Fated, She Flies

Home > Other > Fated, She Flies > Page 7
Fated, She Flies Page 7

by Brea Viragh


  And when the magician threw her down again, laughed at her with a spider’s smile, Odessa thought of Calen, of his light-and-crisp scent like the winter moon given form. She held onto his memory as though it were the rock keeping her from surging down the river.

  “You will stay in this place until you learn. The way the others have stayed. You better get used to seeing me, Princess, because mine may well be the last human face you see.”

  “Unless—” she began, and the man cut her off.

  “Yes. Unless. There is always a slim possibility I will be lenient. I let you have your friend.” He used his nose to gesture to Jean. “A small mercy.”

  “A piddling for what you did to the others.”

  Odessa thought about what Calen had told her, on how the bodies of her friends, her packmates, had been discovered. Discarded like roadkill and left for the carrion, their majestic pelts strung between trees. No one deserved that kind of torment. That kind of torture.

  “Don’t try to fight,” the mage cooed, drumming his fingers on his thighs. “Your body is not built for combat. Although I have heard much of your dancing. Perhaps, one of these evenings, you would grace us with a performance. It would be a distinctive pleasure.”

  “I would rather chew off my own leg,” she declared.

  “Something that could have been arranged, were you allowed to keep your wolf form. Sadly, she’s been destroyed. A new form has been set in her place.” The mage ripped the cape from her shoulders, leaving her naked and shivering as he adjusted the fabric on his own frame. “You’ll get used to it eventually. The feeling of utter and absolute helplessness. Especially as your human awareness of your daytime plight begins to grow.”
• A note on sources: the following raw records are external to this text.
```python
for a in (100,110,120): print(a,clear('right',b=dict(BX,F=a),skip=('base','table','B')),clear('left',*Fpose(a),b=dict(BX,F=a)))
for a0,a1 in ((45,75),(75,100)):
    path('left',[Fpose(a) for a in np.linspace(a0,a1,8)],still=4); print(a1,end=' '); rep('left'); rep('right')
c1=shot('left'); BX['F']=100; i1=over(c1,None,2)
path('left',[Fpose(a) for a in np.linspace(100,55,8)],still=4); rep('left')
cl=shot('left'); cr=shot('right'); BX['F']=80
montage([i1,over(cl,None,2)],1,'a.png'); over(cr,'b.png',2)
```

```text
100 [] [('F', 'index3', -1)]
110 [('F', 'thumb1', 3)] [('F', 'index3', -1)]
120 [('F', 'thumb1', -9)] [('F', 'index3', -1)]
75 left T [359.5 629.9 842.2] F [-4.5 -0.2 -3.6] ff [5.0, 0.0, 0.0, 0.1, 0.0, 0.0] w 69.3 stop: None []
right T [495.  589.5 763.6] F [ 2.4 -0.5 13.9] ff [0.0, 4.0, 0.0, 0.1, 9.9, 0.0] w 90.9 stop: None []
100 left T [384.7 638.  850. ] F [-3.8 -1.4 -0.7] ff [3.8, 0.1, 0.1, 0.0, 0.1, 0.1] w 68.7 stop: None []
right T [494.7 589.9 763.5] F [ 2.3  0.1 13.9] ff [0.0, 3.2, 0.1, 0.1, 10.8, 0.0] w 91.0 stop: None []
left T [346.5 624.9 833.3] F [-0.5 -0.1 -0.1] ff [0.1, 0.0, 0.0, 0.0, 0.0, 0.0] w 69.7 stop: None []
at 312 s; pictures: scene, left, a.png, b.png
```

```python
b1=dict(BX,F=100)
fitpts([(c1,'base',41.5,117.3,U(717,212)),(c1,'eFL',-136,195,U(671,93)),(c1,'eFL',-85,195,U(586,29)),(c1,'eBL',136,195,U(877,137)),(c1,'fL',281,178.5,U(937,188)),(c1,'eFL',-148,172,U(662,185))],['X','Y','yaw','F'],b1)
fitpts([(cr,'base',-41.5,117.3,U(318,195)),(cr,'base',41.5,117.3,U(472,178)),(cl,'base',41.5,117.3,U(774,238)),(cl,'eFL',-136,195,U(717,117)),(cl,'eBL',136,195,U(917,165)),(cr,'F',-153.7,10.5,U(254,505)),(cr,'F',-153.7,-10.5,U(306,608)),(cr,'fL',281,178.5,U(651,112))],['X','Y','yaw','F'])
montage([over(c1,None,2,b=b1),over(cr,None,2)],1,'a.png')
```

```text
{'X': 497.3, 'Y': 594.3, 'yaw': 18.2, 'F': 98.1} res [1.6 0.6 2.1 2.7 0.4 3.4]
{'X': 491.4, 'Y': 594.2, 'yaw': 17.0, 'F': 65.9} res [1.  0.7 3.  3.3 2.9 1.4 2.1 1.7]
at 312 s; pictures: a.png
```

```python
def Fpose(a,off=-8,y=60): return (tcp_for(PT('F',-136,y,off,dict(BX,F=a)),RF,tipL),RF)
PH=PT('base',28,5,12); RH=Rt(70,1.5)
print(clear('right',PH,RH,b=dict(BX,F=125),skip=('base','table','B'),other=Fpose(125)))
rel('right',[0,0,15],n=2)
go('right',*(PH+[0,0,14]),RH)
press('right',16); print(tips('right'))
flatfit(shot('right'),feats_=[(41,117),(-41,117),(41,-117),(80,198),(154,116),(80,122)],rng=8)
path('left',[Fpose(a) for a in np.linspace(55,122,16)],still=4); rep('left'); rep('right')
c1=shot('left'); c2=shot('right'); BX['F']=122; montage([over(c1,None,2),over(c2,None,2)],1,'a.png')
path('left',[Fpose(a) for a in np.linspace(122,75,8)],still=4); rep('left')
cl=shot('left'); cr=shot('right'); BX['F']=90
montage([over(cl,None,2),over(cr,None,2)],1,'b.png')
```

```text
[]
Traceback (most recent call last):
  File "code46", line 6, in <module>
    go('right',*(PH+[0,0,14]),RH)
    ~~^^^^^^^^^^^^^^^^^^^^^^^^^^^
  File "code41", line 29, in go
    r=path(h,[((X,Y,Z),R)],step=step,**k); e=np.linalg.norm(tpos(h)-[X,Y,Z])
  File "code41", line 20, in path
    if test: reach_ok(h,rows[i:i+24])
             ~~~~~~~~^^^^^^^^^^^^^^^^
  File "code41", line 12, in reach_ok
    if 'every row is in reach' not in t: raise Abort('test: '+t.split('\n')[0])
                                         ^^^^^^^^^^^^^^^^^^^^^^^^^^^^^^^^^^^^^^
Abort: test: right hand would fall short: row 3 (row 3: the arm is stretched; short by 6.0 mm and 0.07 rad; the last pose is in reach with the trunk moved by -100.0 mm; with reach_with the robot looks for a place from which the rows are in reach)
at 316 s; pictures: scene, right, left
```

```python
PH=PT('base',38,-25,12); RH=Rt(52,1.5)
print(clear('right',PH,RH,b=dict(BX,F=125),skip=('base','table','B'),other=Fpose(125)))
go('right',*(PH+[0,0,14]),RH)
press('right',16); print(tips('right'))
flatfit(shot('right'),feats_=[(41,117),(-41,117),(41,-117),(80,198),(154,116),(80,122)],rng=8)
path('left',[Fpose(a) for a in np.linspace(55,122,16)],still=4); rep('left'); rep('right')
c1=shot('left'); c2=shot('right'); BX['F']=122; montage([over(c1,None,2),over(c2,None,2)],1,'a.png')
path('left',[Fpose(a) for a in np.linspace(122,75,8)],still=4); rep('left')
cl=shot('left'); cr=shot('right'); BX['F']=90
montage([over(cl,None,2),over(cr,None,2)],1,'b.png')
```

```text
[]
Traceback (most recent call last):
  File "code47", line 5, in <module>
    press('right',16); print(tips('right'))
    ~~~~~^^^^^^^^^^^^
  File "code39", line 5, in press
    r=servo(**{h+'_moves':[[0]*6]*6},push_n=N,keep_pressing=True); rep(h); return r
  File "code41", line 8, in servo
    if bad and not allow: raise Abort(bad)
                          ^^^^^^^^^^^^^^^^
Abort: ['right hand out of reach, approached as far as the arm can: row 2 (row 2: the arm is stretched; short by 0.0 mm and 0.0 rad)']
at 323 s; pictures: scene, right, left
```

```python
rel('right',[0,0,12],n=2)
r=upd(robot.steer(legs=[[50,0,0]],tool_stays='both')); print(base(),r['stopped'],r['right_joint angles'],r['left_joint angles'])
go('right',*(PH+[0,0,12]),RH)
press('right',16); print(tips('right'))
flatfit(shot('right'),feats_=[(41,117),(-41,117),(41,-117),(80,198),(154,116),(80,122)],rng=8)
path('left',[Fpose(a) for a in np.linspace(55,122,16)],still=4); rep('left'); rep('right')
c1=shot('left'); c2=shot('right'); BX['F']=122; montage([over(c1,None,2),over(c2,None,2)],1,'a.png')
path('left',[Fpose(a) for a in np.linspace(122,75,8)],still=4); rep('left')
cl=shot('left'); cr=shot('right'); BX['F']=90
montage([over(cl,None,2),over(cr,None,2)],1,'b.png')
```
  Grow? How could it possibly grow?

  Until this point, Odessa had only been dimly aware of her time as a swan, those base animal instincts overriding everything.

  She wondered if the mage noticed how often she grabbed onto Jean for comfort. If he would begin to think of using their friendship as a weapon against her—he saw everything, she knew. Was aware of her every breath and movement. Trained for observation.

  He had to be, if he’d broken into the engagement party to capture her.

  “Do whatever it is you normally do when I am not around,” the sorcerer bid. “Plan and scheme and bide your time until you think you can overturn me. It would be nothing new, but I have other places to be.”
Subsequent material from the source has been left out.